Order number 457-EE was therefore based upon the findings made mandatory by Section 5 C.
A contrary decision would sometimes follow in a situation where a finding was not contained in the order with respect to a mandatory condition which had been contested and where the Commissioner’s expertise should have been employed in a finding to resolve the contradictions in the evidence.
Proper regard for the rightful concern of interested parties where valuable rights to oil and gas are involved makes desirable that the State’s power be exercised only where the statutory authority affirmatively appears. The sacrifice of these legitimate interests may as readily result through the Commissioner’s oversight or neglect as by improper findings. The insistence that the Commission make these jurisdictional findings before it undertakes to act not only gives added assurance that these valuable interests for which the legislature enacted these safeguards will be observed, but it also gives to the reviewing courts the assistance of an expert judgment on a knotty phase of a technical subject. City of Yonkers v. United States of America, 320 U.S. 685, 64 S.Ct. 327, 88 L.Ed. 400 (1943).

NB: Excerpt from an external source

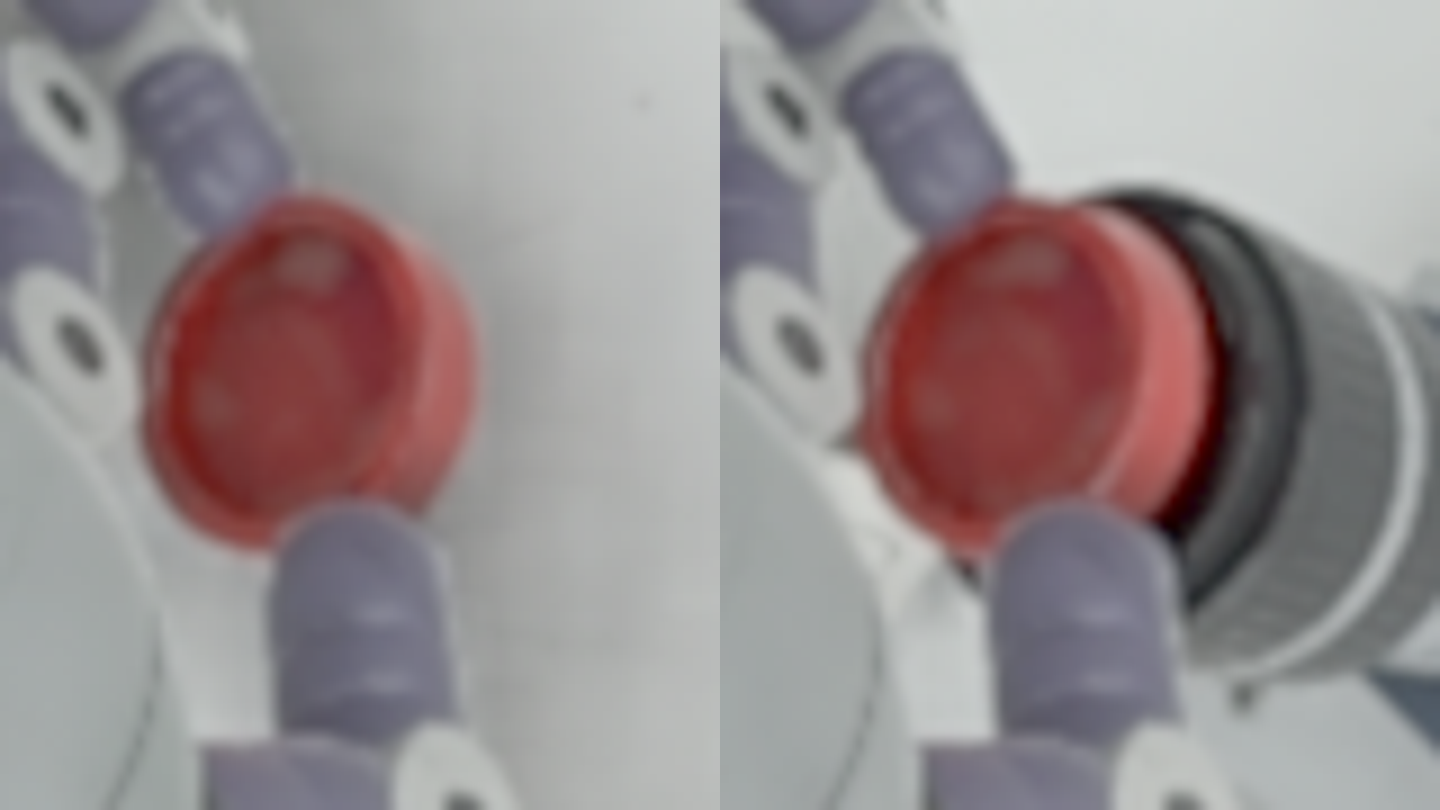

*974Administrative proceedings involving a similar problem were the subject of a caveat to administrative bodies by this Court in the recent decision of Baton Rouge Water Works v. Louisiana Public Service Commission, 342 So.2d 609 (1977):
“For purposes of judicial review, and in order to assure that the Commission has acted in accordance with law, it is usually preferable that, in a contested case involving complex issues, the administrative agency makes findings as to the central disputed issues and explain the reasons for its determination. Cf.: Louisiana Power and Light Co. v. Louisiana Public Service Commission, 324 So.2d 430 (La.1975); White v. Louisiana Public Service Commission, 259 La. 363, 250 So.2d 368, 373 (1971); Hunter v. Hussey, 90 So.2d 429 (La.App. 1st Cir. 1956), certio-rari granted. ‘It is enough if the Commission proffers findings and conclusions sufficiently detailed to permit reasoned evaluation of the purposes and implications of its order.’ In re Permian Basin Area Rate Cases, 390 U.S. 747, 814, 88 S.Ct. 1344, 1384, 20 L.Ed.2d 312 (1968). See also 2 Davis, Administrative Law Treatise, Chapter 16 (1958); 2 Cooper, State Administrative Law 465-78 (1965); Schwartz, Administrative Law, Sections 140, 141 (1976).
“We have not before now, however, held that such formal findings and reasons are sacrosanct to the validity of an administrative determination, unless required by statute. Nevertheless, Louisiana courts have on occasion remanded for this purpose, when unable to review the agency determination in the absence thereof. See Louisiana decisions cited in the preceding paragraph.”
For the reasons assigned, the judgment of the Court of Appeal is reversed and set aside, and Order number 457-EE of the Commissioner of Conservation is declared valid. Brown’s attack upon the order is therefore dismissed at its cost.